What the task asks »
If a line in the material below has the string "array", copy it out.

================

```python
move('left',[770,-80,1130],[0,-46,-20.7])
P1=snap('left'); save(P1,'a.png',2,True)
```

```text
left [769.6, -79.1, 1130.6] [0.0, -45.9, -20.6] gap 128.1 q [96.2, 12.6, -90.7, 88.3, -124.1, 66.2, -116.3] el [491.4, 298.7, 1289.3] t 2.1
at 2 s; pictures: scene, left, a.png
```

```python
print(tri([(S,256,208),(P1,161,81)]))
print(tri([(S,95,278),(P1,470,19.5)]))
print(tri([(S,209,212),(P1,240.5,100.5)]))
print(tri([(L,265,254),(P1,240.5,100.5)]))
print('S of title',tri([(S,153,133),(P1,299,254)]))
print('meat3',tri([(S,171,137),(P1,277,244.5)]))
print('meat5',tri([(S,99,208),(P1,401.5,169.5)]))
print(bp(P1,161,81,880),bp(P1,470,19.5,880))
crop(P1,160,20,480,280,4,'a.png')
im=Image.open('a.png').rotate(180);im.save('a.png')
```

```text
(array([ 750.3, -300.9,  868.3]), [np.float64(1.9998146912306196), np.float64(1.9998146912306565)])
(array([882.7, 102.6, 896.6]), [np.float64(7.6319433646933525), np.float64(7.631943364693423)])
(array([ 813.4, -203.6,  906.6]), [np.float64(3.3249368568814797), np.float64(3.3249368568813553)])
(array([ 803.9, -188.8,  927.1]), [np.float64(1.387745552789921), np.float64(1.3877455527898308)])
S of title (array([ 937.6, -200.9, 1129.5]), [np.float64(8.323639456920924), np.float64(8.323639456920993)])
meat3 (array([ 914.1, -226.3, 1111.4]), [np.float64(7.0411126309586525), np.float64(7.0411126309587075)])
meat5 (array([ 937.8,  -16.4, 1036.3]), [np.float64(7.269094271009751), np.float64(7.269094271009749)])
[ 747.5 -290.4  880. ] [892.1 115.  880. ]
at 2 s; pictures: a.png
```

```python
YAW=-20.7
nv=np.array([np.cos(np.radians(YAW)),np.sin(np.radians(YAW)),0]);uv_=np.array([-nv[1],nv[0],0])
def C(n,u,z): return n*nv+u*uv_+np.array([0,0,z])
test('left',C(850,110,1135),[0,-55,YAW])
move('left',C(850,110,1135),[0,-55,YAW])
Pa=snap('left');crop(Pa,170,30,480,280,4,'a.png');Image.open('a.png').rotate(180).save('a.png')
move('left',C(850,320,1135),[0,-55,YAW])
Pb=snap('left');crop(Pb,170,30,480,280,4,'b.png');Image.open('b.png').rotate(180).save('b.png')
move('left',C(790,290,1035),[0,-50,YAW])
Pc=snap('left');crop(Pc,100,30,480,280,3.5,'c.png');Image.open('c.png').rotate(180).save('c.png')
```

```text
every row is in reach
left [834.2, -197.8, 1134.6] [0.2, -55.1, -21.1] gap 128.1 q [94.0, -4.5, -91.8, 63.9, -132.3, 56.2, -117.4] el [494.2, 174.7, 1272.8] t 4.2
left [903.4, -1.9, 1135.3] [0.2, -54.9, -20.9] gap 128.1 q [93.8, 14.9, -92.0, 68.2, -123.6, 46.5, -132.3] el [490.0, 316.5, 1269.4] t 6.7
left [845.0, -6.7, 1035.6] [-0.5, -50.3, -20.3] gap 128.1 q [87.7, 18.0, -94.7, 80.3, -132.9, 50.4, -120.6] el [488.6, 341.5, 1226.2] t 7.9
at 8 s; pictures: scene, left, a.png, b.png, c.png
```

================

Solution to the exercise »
(array([ 750.3, -300.9,  868.3]), [np.float64(1.9998146912306196), np.float64(1.9998146912306565)])
(array([882.7, 102.6, 896.6]), [np.float64(7.6319433646933525), np.float64(7.631943364693423)])
(array([ 813.4, -203.6,  906.6]), [np.float64(3.3249368568814797), np.float64(3.3249368568813553)])
(array([ 803.9, -188.8,  927.1]), [np.float64(1.387745552789921), np.float64(1.3877455527898308)])
S of title (array([ 937.6, -200.9, 1129.5]), [np.float64(8.323639456920924), np.float64(8.323639456920993)])
meat3 (array([ 914.1, -226.3, 1111.4]), [np.float64(7.0411126309586525), np.float64(7.0411126309587075)])
meat5 (array([ 937.8,  -16.4, 1036.3]), [np.float64(7.269094271009751), np.float64(7.269094271009749)])
nv=np.array([np.cos(np.radians(YAW)),np.sin(np.radians(YAW)),0]);uv_=np.array([-nv[1],nv[0],0])
def C(n,u,z): return n*nv+u*uv_+np.array([0,0,z])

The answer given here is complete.